J'observai un instant ma famille, les couvant d'un regard bienveillant. Je les aimais tellement. Et je me sentais tellement chanceux d'être tombé dans une famille aussi unie, soudée, et tolérante que la mienne.

La sonnerie de mon téléphone me sortit de ma rêverie. Je fronçai les sourcils en voyant le nom du contact qui venait de m'envoyer ce message. C'était Swann. Alors que nous passions plus de temps ensemble ces derniers jours, nous nous étions échangés nos numéros. Une idée et une demande de Swann. A croire qu'il ne se rendait pas compte de tous les pas qu'ils faisaient vers moi, toutes ces avancées avant de mieux reculer.

Swann :
On peut se voir ?

Je poussai un soupir et passai une main dans mes cheveux.

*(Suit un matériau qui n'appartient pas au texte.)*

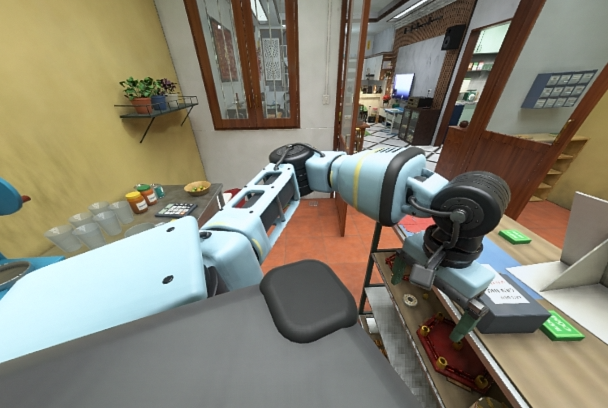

Je ne savais pas quoi répondre. Je ne pouvais pas céder et rappliquer sur le champ à chaque fois qu'il jugeait que c'était le moment pour lui de passer du temps avec moi.

Moi :
Ça peut attendre demain ? On pourrait se voir après les cours.

Swann :
Yaël, s'il te plaît, j'aimerai te parler

Je poussai un deuxième soupir. Je me connaissais, j'allais craquer. Sa réponse ne s'était pas fait attendre, comme s'il attendait impatiemment, son téléphone à la main, de communiquer avec moi, comme s'il en avait vraiment besoin. Et lorsque ma propre réponse ne lui parvenait pas assez rapidement, un nouveau message apparut son mon écran.

Swann :
Tu m'en veux ? C'est à cause de vendredi, c'est ça ? Après le match ?
Je savais que quelque chose n'allait pas quand vous êtes parti

Moi :
Pas du tout. Selia était fatiguée, rien de plus.

Swann :
Je te crois pas. Yaël, ta petite sœur a rejoint votre voiture en sautillant. Et elle avait l'air plutôt en forme.
Tu ne vas pas me faire croire qu'elle était fatiguée.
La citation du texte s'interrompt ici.